U.S. soldier killed in suicide attack

BAGHDAD Two Iraqi contractors working at the base in Tamim province also were wounded, according to a brief statement from the military.

Tamim has a mixed population of Arabs, Kurds and Turkomen, with the oil-rich city of Kirkuk as its capital. Three American soldiers were killed last Wednesday by gunfire in Tamim.

Brig. Sarhat Qadir, a senior officer in the Kirkuk police department, said the bomber targeted a U.S. patrol base in a mostly Sunni Arab residential area in Rashad, about 25 miles southwest of Kirkuk.

The suicide attacker rammed his vehicle into blast walls outside the gates of the small U.S. base, located in a residential neighborhood of Sunni Arabs, Qadir said. He added that the explosives were concealed under tanned animal hides.

Earlier, the U.S. military issued a statement saying an American soldier died late Saturday when his vehicle was struck by a roadside bomb in eastern Baghdad.

At least 4,094 members of the U.S. military have died in the Iraq war since it began in March 2003, according to an Associated Press count.

In Baghdad, four police recruits were killed in a blast at the National Police headquarters, authorities said.

Another 22 people were wounded near the building's gate where recruits were gathering, they said. Police gave conflicting reports about whether the attack used mortars or a roadside bomb.

A mortar shell landed just outside Baghdad's Green Zone on Sunday, killing three civilians and wounding seven others, police said. The mortar was apparently targeting the Defense Ministry, which is inside the U.S.-guarded diplomatic zone, but fell short, they said.

Mortar and rocket attacks were once a daily occurrence in the Green Zone in central Baghdad, but have fallen off in recent weeks.
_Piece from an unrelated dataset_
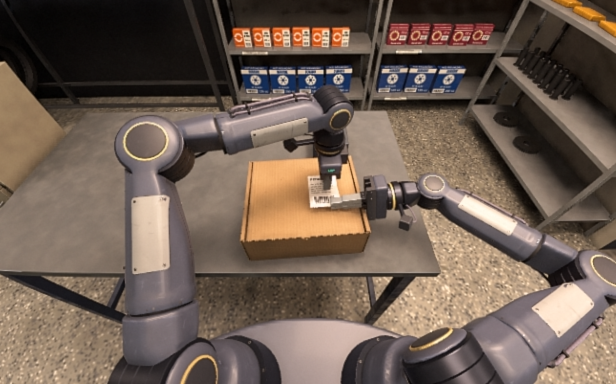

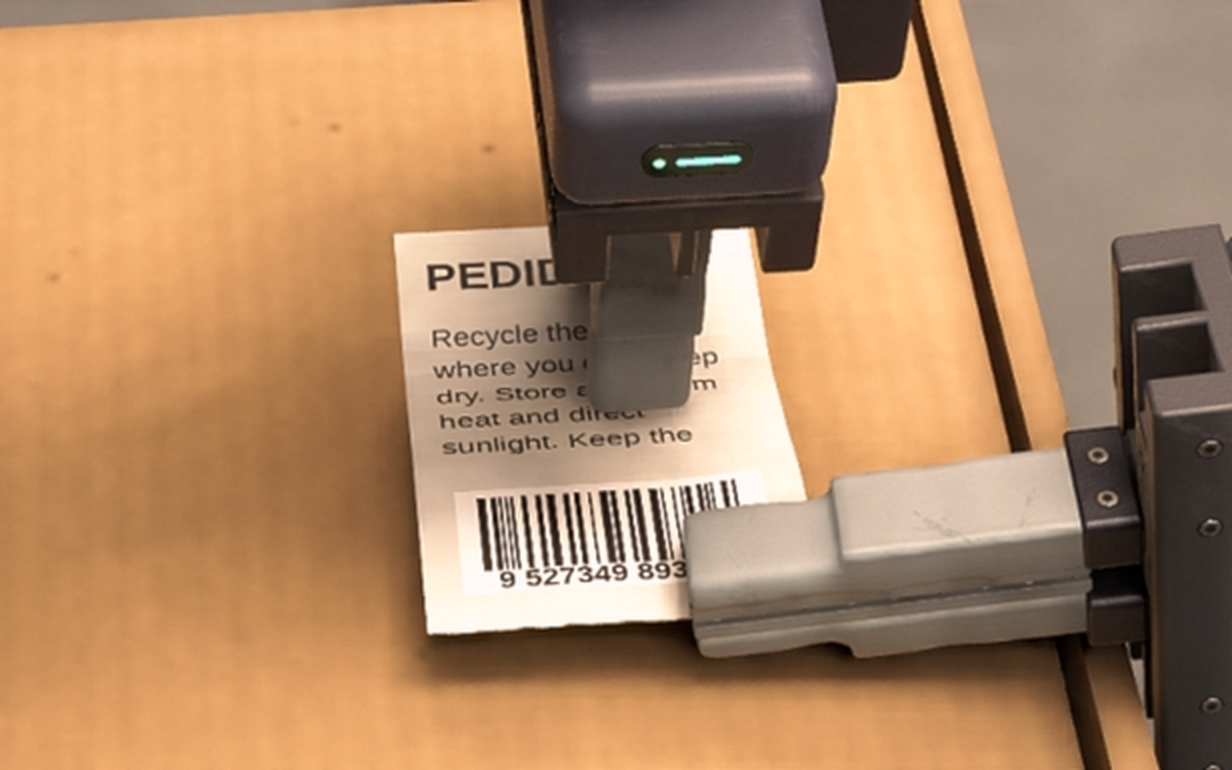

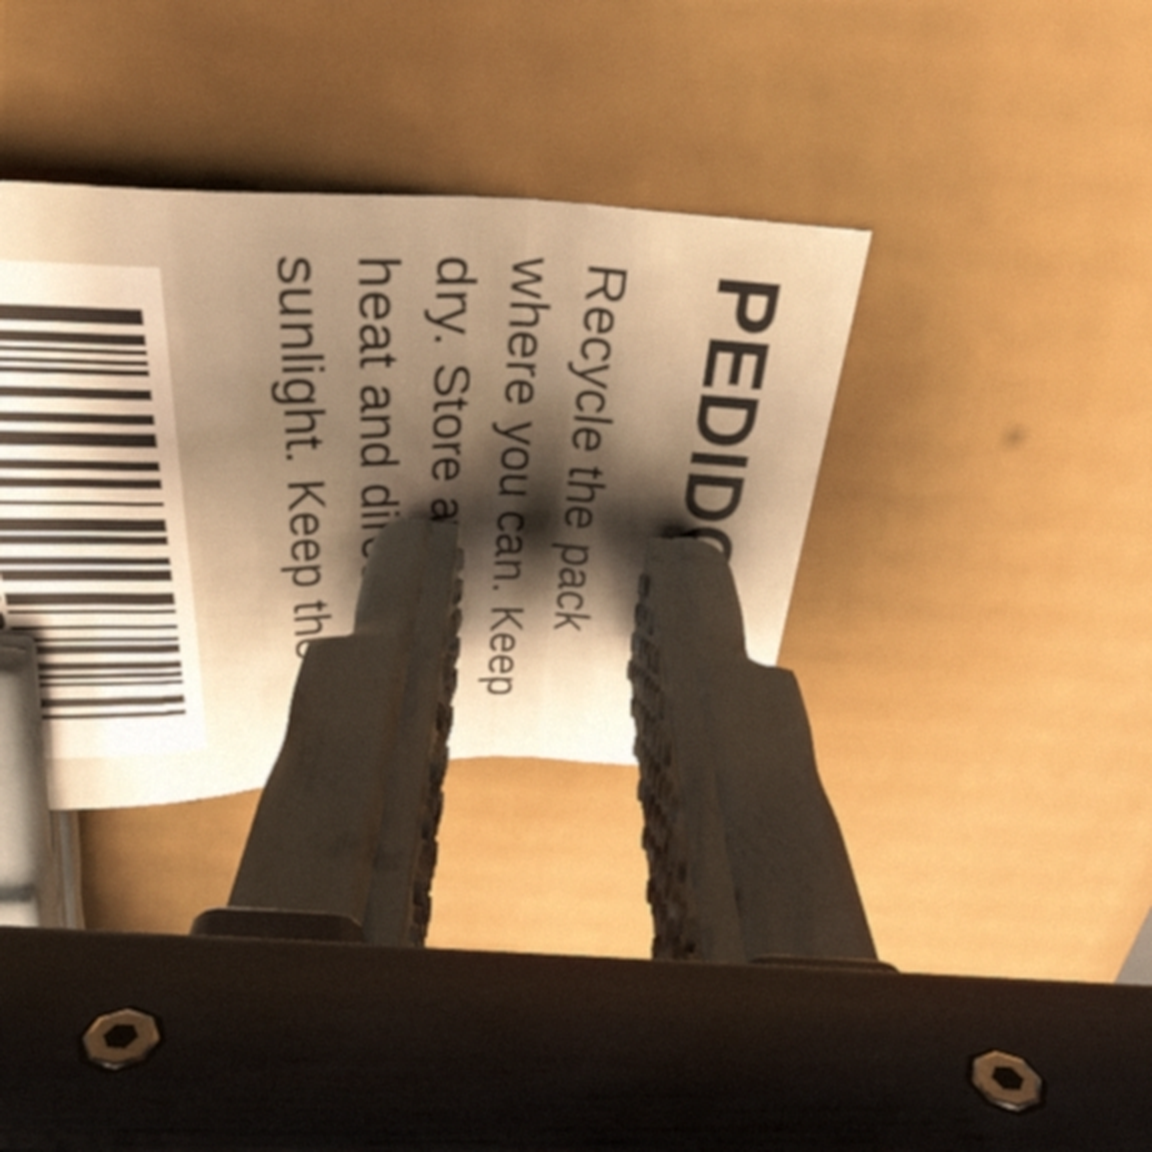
Another civilian was killed by a roadside bomb Sunday in northern Baghdad, police said. Five others were wounded in the attack, which took place about 100 yards from the Turkish Embassy. The target was believed to be a passing police patrol and not the embassy building.

Meanwhile, six shepherds were killed execution-style before dawn Sunday by suspected militants linked to al-Qaida masquerading as fellow herders east of Baghdad, police said.

The killings took place in a sprawling desert area where such militants are believed to have sought refuge after U.S.-Iraqi offensives against them in western Anbar province and in Baghdad, police said.

In Basra, Shiite extremists fired 10 rockets Sunday morning at the British base at the city's airport in the first attack there in nearly a month. No casualties were reported, but the attack raised concern that Shiite militias were trying to regroup after U.S. and British-backed Iraqi forces gained control of the city from extremists.

The U.S. command also announced that American soldiers in Baghdad captured an Iraqi arms dealer and "assassination squad" leader responsible for trafficking Shiite extremists in and out of neighboring Iran for training.

The arrest followed long-standing U.S. allegations that Iran arms, trains and funds Shiite Muslim militiamen inside Iraq - charges that Tehran denies. The arrest also coincided with a two-day visit to Iran by Iraqi Prime Minister Nouri al-Maliki, his second such trip in a year.

The Iraqi prime minister, himself a Shiite, is struggling to keep Washington happy while reassuring Iran, the largest Shiite nation, that a proposed U.S.-Iraqi security agreement would not make his country an American launching pad for attacks on Iran.

U.S. arrests against Shiite militiamen with alleged ties to Iran was likely to be on the agenda for al-Maliki's talks with Iranian officials.

U.S. soldiers, acting on intelligence from other Shiite militiamen already in custody, captured the Basra-based "special groups" leader late Saturday at a hideout in eastern Baghdad, according to a military statement.

"The wanted man is alleged to be a commander of an assassination squad in Basra, an arms dealer with connections to Iran and a document counterfeiter," the statement said.

He also arranges transportation of criminals into Iran for training, and then back into Iraq, it said. One of the leader's aides was also arrested without incident.

The U.S. military uses the term "special groups" to describe Shiite fighters defying a cease-fire order from anti-American cleric Muqtada al-Sadr, whose militiamen fought American and Iraqi forces for seven weeks until a May truce.

The military said in another statement that it captured six more suspected Sunni extremists Sunday in the northern city of Mosul, including an alleged al-Qaida in Iraq leader and another man who is a wiring expert in charge of a bombing cell there.

Two women were injured when American soldiers "breached the door of a target building" during the arrest raid, the statement said. Both were treated at the scene and then transported to an Iraqi hospital, it said.

Mosul is believed to be one of the last urban strongholds of al-Qaida in Iraq, and U.S. and Iraqi forces have battled with militants there in recent months.